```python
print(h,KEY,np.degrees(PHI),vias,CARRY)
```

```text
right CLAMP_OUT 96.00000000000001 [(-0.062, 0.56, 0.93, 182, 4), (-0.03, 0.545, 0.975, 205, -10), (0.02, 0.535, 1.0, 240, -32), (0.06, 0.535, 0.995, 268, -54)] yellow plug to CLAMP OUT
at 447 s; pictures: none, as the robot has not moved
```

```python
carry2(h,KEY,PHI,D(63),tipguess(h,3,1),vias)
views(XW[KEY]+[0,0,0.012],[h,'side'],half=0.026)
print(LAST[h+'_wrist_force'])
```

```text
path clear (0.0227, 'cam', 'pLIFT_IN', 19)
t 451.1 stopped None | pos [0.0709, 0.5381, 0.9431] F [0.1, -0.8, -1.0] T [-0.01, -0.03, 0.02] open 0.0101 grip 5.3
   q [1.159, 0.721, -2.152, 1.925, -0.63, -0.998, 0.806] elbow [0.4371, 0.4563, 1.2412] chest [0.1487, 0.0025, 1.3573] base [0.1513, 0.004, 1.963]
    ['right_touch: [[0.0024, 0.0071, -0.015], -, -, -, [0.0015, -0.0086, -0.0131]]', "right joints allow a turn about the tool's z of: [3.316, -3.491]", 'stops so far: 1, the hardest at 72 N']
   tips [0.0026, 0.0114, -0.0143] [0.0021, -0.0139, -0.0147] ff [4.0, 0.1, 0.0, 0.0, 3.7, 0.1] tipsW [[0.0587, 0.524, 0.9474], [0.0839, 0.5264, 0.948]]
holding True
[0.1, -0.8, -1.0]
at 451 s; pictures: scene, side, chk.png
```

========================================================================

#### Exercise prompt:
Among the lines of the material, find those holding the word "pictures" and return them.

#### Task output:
at 447 s; pictures: none, as the robot has not moved
at 451 s; pictures: scene, side, chk.png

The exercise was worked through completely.